Grandchamp, A.; Lebherz, M. K.; Dohmen, E.

Abstract

De novo gene emergence refers to the process by which new genes arise from mutations in previously non-coding genomic regions. Prior to becoming fixed in a species, newly expressed open reading frames (neORFs) undergo significant turnover within their species of origin. Investigating these early stages of de novo gene emergence is essential for understanding the mechanisms that enable gene formation from scratch. No software currently exists that can identify and characterise novel, unannotated open reading frames from a transcriptome, and analyse their mutations and fixation patterns within or across species. To address this gap, we introduce DESwoMA (De novo Emergence Study With Outgroup MutAtioNs), a software tool designed to: (1) detect neORFs in transcriptomes, (2) filter neORFs with no homology to outgroup genes, and (3) search for syntenic sequences homologous to neORFs in outgroup genomes (and optionally transcriptomes) and analyse mutations in coding features between these sequences.
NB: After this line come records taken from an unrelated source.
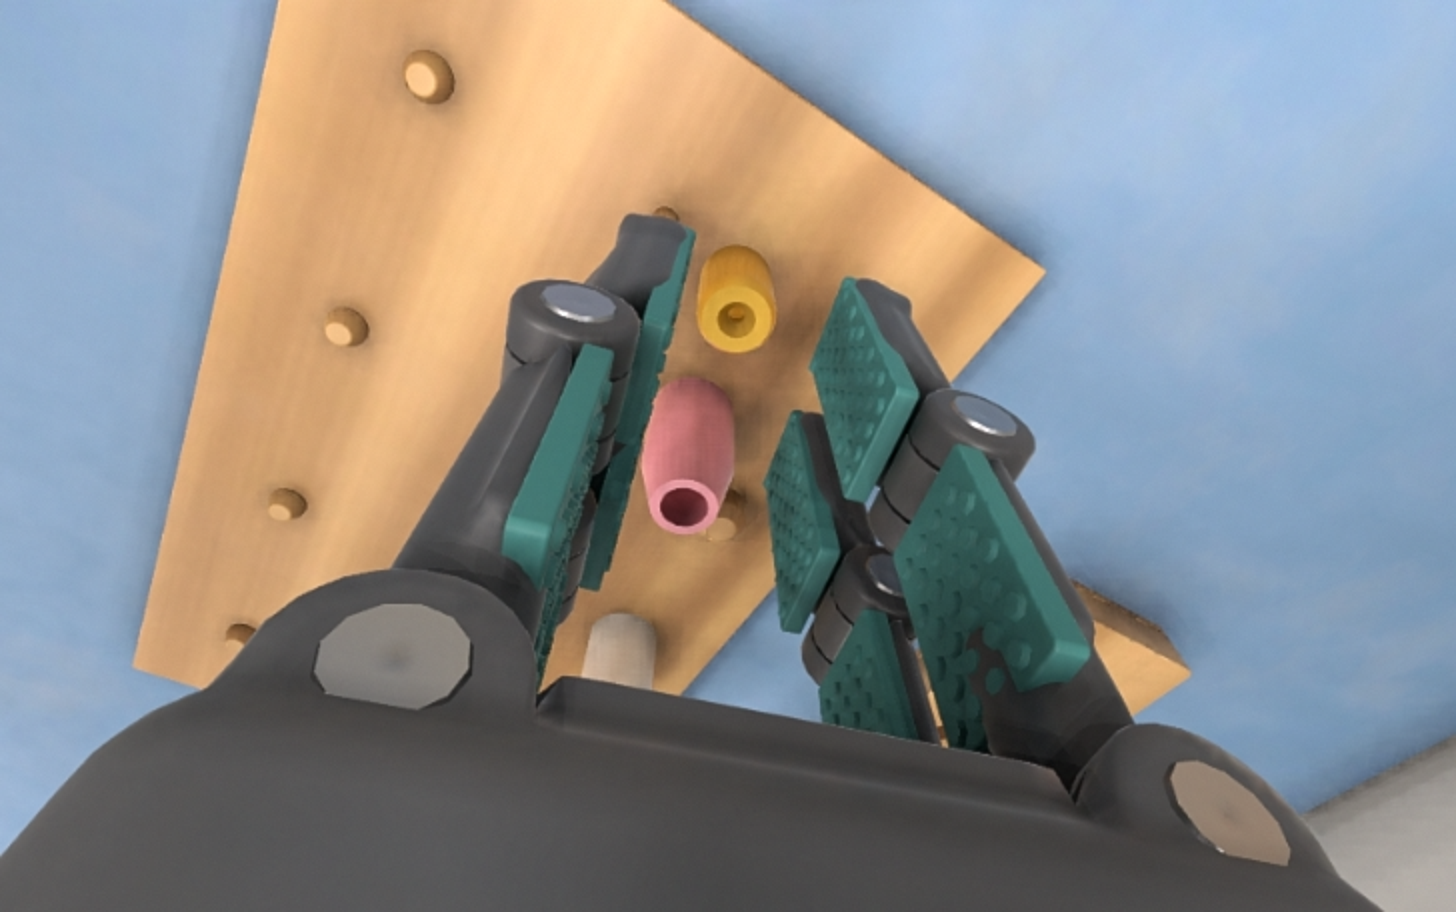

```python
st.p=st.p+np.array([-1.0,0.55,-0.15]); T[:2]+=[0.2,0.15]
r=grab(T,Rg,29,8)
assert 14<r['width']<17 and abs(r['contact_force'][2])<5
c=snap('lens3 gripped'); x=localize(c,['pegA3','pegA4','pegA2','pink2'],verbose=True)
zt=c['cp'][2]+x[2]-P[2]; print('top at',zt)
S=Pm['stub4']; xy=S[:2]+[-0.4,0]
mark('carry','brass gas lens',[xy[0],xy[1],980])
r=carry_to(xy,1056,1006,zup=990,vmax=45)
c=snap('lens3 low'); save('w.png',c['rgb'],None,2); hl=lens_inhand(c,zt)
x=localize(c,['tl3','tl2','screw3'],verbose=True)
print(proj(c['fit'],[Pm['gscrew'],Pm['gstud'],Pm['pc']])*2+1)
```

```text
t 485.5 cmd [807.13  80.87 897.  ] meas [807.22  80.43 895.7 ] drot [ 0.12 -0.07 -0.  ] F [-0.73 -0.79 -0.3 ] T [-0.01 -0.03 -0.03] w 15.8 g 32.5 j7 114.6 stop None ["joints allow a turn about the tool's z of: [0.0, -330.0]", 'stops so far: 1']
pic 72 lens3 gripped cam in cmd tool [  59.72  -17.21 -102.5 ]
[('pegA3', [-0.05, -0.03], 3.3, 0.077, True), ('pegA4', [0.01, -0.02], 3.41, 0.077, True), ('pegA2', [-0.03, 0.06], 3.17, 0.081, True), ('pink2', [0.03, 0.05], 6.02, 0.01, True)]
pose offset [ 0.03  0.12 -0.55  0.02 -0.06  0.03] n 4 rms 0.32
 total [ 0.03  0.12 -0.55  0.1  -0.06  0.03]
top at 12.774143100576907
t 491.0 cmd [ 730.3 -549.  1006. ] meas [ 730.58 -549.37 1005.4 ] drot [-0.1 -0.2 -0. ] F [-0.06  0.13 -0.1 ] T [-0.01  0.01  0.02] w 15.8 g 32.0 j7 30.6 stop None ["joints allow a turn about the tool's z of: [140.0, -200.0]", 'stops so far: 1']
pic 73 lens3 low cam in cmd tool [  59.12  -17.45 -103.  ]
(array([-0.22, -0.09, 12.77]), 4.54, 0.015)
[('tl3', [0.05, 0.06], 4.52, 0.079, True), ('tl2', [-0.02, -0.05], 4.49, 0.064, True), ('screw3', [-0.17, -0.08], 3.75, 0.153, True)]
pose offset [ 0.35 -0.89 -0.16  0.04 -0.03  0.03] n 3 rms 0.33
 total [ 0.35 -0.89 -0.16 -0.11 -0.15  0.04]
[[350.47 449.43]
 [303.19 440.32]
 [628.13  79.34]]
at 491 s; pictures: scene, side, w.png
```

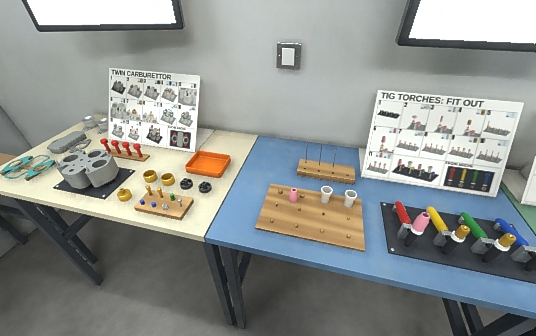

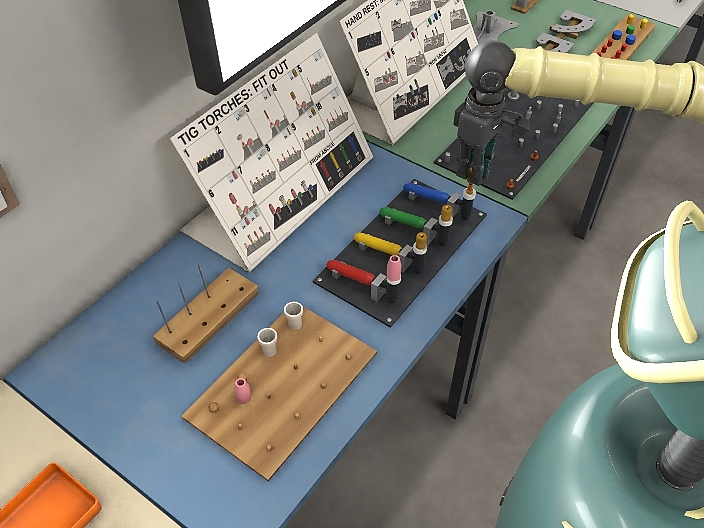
We applied DESwoMAN with two different strategies to three setups, using twice human and once fruit fly as query species. Our results highlight the tool\'s capabilities and demonstrate its potential for elucidating the early stages of de novo gene emergence. DESwoMAN is available at https://github.com/AnnaGrBio/DESWOMAN. It is implemented in Python3 and comes with a docker image on DockerHub for easy installation and execution including all (non-Python) dependencies.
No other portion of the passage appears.